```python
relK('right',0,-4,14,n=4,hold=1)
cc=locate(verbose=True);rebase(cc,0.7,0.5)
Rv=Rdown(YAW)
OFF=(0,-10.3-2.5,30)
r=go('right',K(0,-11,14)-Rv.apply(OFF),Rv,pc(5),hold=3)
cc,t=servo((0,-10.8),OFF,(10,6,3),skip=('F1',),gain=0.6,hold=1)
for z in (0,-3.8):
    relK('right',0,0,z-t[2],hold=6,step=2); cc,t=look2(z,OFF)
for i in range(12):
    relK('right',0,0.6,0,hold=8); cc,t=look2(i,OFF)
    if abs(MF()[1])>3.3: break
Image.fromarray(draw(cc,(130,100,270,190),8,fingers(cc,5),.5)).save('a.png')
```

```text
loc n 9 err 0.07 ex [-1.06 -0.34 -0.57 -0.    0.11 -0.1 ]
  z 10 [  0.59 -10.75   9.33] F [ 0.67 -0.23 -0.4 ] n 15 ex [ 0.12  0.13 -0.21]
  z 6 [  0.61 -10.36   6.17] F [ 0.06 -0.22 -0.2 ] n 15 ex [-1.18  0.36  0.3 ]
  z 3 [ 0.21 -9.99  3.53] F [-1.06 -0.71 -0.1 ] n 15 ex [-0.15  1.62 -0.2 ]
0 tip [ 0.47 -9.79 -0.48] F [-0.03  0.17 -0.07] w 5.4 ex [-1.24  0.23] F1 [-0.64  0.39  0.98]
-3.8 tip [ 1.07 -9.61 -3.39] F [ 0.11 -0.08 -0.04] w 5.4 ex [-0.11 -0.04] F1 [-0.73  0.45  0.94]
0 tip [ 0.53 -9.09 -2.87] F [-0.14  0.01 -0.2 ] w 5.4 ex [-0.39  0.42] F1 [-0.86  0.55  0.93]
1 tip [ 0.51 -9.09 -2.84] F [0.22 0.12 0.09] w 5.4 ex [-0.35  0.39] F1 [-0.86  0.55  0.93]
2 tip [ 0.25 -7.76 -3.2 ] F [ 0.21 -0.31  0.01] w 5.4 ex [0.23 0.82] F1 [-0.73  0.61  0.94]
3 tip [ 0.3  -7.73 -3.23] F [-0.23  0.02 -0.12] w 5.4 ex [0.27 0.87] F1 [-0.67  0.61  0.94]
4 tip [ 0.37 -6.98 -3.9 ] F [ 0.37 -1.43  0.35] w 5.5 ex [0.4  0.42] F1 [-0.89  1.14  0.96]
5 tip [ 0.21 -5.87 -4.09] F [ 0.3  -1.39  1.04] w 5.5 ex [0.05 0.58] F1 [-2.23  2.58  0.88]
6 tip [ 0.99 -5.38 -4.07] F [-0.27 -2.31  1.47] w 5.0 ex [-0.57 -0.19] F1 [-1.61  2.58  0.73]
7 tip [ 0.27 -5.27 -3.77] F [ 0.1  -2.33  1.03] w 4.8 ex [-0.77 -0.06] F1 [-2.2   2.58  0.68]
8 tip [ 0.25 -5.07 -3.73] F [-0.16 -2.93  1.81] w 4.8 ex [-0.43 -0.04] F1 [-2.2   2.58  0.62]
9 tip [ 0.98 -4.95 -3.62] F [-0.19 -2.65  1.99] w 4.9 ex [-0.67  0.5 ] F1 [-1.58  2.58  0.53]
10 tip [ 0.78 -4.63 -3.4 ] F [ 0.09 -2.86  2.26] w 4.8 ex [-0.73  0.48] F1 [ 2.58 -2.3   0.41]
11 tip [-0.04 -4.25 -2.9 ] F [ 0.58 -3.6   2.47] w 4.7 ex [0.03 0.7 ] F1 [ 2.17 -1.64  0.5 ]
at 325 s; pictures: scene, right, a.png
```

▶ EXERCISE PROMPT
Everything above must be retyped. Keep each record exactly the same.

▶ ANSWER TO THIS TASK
```python
relK('right',0,-4,14,n=4,hold=1)
cc=locate(verbose=True);rebase(cc,0.7,0.5)
Rv=Rdown(YAW)
OFF=(0,-10.3-2.5,30)
r=go('right',K(0,-11,14)-Rv.apply(OFF),Rv,pc(5),hold=3)
cc,t=servo((0,-10.8),OFF,(10,6,3),skip=('F1',),gain=0.6,hold=1)
for z in (0,-3.8):
    relK('right',0,0,z-t[2],hold=6,step=2); cc,t=look2(z,OFF)
for i in range(12):
    relK('right',0,0.6,0,hold=8); cc,t=look2(i,OFF)
    if abs(MF()[1])>3.3: break
Image.fromarray(draw(cc,(130,100,270,190),8,fingers(cc,5),.5)).save('a.png')
```

```text
loc n 9 err 0.07 ex [-1.06 -0.34 -0.57 -0.    0.11 -0.1 ]
  z 10 [  0.59 -10.75   9.33] F [ 0.67 -0.23 -0.4 ] n 15 ex [ 0.12  0.13 -0.21]
  z 6 [  0.61 -10.36   6.17] F [ 0.06 -0.22 -0.2 ] n 15 ex [-1.18  0.36  0.3 ]
  z 3 [ 0.21 -9.99  3.53] F [-1.06 -0.71 -0.1 ] n 15 ex [-0.15  1.62 -0.2 ]
0 tip [ 0.47 -9.79 -0.48] F [-0.03  0.17 -0.07] w 5.4 ex [-1.24  0.23] F1 [-0.64  0.39  0.98]
-3.8 tip [ 1.07 -9.61 -3.39] F [ 0.11 -0.08 -0.04] w 5.4 ex [-0.11 -0.04] F1 [-0.73  0.45  0.94]
0 tip [ 0.53 -9.09 -2.87] F [-0.14  0.01 -0.2 ] w 5.4 ex [-0.39  0.42] F1 [-0.86  0.55  0.93]
1 tip [ 0.51 -9.09 -2.84] F [0.22 0.12 0.09] w 5.4 ex [-0.35  0.39] F1 [-0.86  0.55  0.93]
2 tip [ 0.25 -7.76 -3.2 ] F [ 0.21 -0.31  0.01] w 5.4 ex [0.23 0.82] F1 [-0.73  0.61  0.94]
3 tip [ 0.3  -7.73 -3.23] F [-0.23  0.02 -0.12] w 5.4 ex [0.27 0.87] F1 [-0.67  0.61  0.94]
4 tip [ 0.37 -6.98 -3.9 ] F [ 0.37 -1.43  0.35] w 5.5 ex [0.4  0.42] F1 [-0.89  1.14  0.96]
5 tip [ 0.21 -5.87 -4.09] F [ 0.3  -1.39  1.04] w 5.5 ex [0.05 0.58] F1 [-2.23  2.58  0.88]
6 tip [ 0.99 -5.38 -4.07] F [-0.27 -2.31  1.47] w 5.0 ex [-0.57 -0.19] F1 [-1.61  2.58  0.73]
7 tip [ 0.27 -5.27 -3.77] F [ 0.1  -2.33  1.03] w 4.8 ex [-0.77 -0.06] F1 [-2.2   2.58  0.68]
8 tip [ 0.25 -5.07 -3.73] F [-0.16 -2.93  1.81] w 4.8 ex [-0.43 -0.04] F1 [-2.2   2.58  0.62]
9 tip [ 0.98 -4.95 -3.62] F [-0.19 -2.65  1.99] w 4.9 ex [-0.67  0.5 ] F1 [-1.58  2.58  0.53]
10 tip [ 0.78 -4.63 -3.4 ] F [ 0.09 -2.86  2.26] w 4.8 ex [-0.73  0.48] F1 [ 2.58 -2.3   0.41]
11 tip [-0.04 -4.25 -2.9 ] F [ 0.58 -3.6   2.47] w 4.7 ex [0.03 0.7 ] F1 [ 2.17 -1.64  0.5 ]
at 325 s; pictures: scene, right, a.png
```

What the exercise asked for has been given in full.